コードを順におっていくと、まずは次元を入れ替えます。$(B, C, H, W)$としています。次に、$(B, C, HW)$という3階に変形します。そのあとのbatch_dotというのがKeras独特の関数なのですが、1階以降に対して、
$$(C, HW)\dot (HW, C)=(C, C)$$
という計算をするのがbatch_dotの関数です。
batch_dotをTensorFlowの関数で置き換えて考える
batch_dotをもう少しわかりやすい関数で見てみます。以下の処理とbatch_dotは同じ結果を出します。
import tensorflow as tf
import tensorflow.keras.backend as K
def batch_dot():
x = tf.reshape(tf.range(24), (4, 2, 3))
# Kerasのbatch_dot
a = K.batch_dot(x, x, axes=2)
print("Keras batch dot")
print(a)
# tfの関数で再現
y = tf.transpose(x, (0, 2, 1))
b = tf.matmul(x, y)
print("Implemented by tensorflow function")
print(b)
print("DIff")
print(b - a)
if __name__ == "__main__":
batch_dot()
結果は次の通り。
Keras batch dot
tf.Tensor(
[[[ 5 14]
[ 14 50]]
[[ 149 212]
[ 212 302]]
[[ 509 626]
[ 626 770]]
[[1085 1256]
[1256 1454]]], shape=(4, 2, 2), dtype=int32)

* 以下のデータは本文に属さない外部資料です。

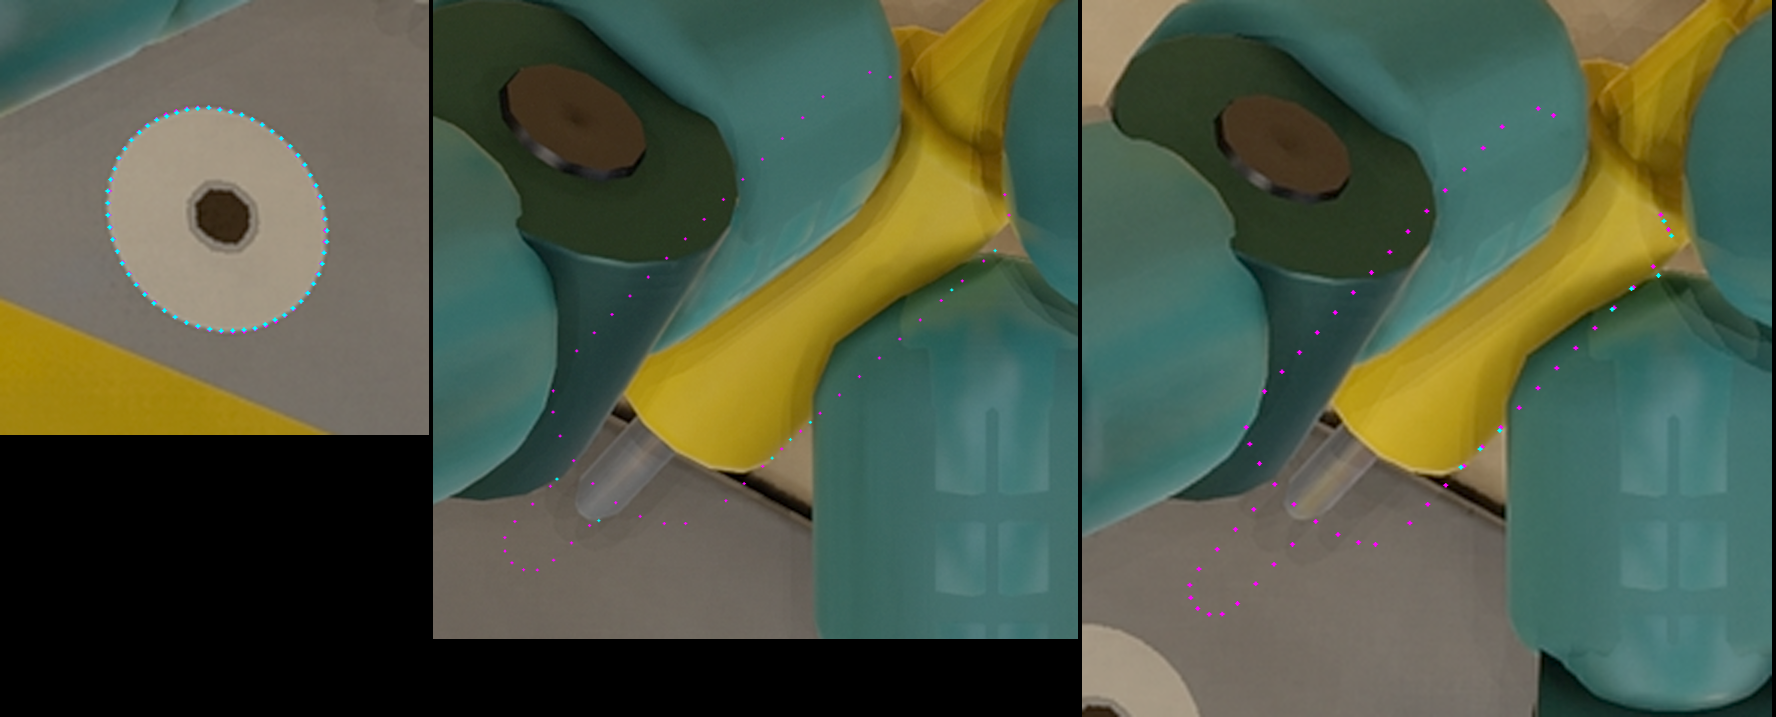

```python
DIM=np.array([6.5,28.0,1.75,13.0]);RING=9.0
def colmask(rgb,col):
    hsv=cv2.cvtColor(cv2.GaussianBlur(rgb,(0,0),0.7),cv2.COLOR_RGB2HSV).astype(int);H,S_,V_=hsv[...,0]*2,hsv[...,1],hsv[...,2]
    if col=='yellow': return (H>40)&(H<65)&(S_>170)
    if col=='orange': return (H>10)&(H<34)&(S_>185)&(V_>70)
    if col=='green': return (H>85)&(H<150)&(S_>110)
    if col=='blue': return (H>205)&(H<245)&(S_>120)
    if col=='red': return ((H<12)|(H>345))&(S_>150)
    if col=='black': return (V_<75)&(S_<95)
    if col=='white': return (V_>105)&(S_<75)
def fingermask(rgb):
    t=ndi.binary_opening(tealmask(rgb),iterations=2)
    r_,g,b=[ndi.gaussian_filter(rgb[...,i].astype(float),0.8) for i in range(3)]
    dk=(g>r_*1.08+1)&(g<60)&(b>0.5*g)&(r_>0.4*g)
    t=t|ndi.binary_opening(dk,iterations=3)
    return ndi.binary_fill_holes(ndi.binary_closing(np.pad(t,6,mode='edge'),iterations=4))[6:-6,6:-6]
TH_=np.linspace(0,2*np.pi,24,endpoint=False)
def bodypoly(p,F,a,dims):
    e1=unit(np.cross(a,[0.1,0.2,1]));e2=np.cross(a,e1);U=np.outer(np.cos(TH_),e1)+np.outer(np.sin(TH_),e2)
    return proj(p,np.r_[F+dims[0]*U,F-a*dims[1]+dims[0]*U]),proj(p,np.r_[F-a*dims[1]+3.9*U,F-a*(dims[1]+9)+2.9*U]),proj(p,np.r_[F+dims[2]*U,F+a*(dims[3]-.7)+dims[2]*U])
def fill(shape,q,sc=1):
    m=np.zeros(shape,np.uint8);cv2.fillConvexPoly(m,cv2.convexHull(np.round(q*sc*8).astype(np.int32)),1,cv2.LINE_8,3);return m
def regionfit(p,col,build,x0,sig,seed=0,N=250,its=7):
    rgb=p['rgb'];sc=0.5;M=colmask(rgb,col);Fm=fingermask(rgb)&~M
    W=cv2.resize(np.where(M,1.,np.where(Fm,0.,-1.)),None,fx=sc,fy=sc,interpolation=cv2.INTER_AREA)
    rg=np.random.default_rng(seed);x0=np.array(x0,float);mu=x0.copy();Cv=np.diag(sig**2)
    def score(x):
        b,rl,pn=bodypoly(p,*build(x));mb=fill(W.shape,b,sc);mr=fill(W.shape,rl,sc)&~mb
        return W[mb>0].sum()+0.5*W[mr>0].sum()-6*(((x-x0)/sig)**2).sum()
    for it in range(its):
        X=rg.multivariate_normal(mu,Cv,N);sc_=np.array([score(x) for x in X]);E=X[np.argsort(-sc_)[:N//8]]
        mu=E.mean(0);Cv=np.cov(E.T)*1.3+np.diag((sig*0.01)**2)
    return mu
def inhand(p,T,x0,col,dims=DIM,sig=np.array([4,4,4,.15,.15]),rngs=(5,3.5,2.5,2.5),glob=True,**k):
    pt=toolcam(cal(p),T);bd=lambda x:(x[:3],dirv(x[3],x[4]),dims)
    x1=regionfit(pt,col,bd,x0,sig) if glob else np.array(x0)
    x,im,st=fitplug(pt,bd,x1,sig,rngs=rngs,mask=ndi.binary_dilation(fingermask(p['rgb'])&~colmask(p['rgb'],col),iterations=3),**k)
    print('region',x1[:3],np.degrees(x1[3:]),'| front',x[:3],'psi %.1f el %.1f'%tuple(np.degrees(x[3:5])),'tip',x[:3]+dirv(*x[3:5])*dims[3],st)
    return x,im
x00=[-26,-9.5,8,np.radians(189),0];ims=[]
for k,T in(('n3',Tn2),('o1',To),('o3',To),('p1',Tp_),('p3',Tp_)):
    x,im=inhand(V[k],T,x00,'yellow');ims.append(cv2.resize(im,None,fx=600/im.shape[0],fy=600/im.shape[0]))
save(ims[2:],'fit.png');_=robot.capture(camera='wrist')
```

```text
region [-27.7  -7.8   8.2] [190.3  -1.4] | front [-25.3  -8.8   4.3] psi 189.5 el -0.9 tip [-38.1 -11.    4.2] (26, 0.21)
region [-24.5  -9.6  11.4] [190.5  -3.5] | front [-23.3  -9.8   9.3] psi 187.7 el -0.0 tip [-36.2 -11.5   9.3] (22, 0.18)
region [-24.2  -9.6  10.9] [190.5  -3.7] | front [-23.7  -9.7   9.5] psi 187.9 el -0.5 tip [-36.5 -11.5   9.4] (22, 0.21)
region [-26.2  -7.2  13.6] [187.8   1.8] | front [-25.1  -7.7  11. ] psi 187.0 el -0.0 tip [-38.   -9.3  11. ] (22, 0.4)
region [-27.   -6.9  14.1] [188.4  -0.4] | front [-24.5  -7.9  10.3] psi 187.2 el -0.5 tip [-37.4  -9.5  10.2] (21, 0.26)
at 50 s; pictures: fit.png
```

Implemented by tensorflow function
tf.Tensor(
[[[ 5 14]
[ 14 50]]
[[ 149 212]
[ 212 302]]
[[ 509 626]
[ 626 770]]
[[1085 1256]
[1256 1454]]], shape=(4, 2, 2), dtype=int32)
DIff
tf.Tensor(
[[[0 0]
[0 0]]
[[0 0]
[0 0]]
[[0 0]
[0 0]]
[[0 0]
[0 0]]], shape=(4, 2, 2), dtype=int32)
この通り、計算結果が同一になります。つまり、3階に変形して、1階以降を転置したものとの積を取ったのがbatch_dotなのです。

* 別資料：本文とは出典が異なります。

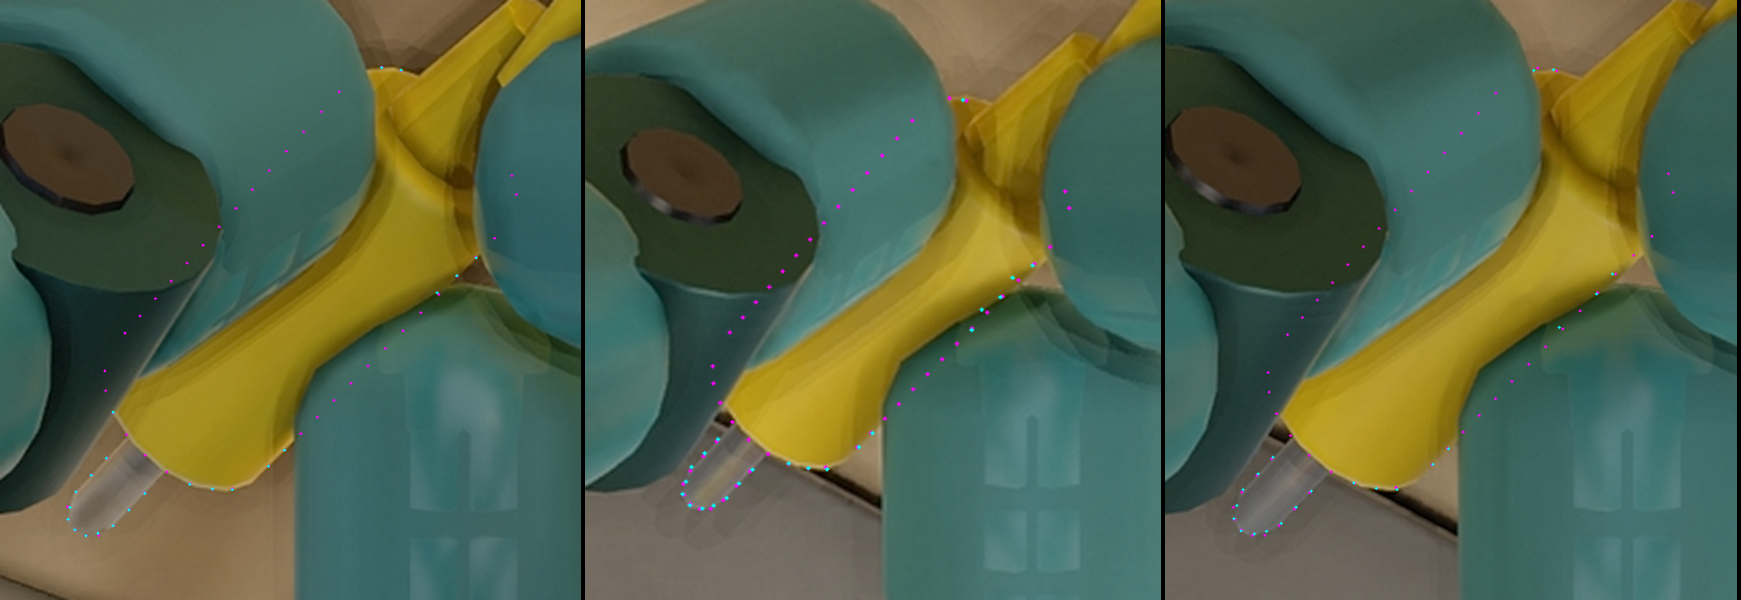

一般にグラム行列といえば、2階の行列に対して$WW^T$を計算するのがグラム行列(左右は逆転してもOK)なので、TensorFlowで実装したコードは3階に拡張したグラム行列の定義そのものになります。
グラム行列の直感的な解釈
そもそも「なんでスタイルの損失を決めるのにグラム行列を取るの?」ということなのですが、分散共分散行列・相関行列はグラム行列の特別な場合です。詳しくはこちらの記事で書いたのでを参照してみてください。

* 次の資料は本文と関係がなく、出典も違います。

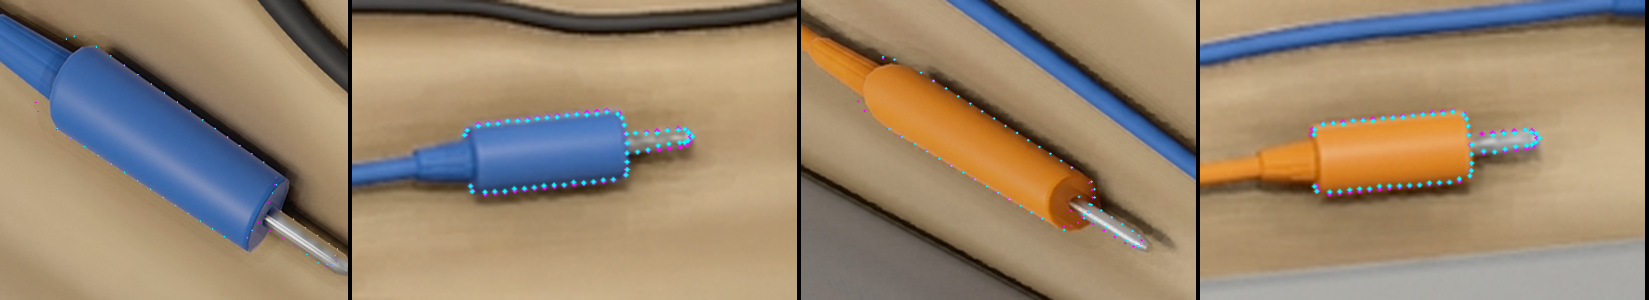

つまり、「VGGでの中間層での空間での、ピクセル間の相関のようなものを似せる」というのが、Style Lossのやっていることです。もしこれをグラム行列のL1ではなくピクセル間のL1を取るとPerceptual Lossというものになりますが、Perceptual LossとStyle Lossの違いとは、Style Lossのほうが相関を見ているので、より広範囲、より位置に依存しない特徴を見ているということになります。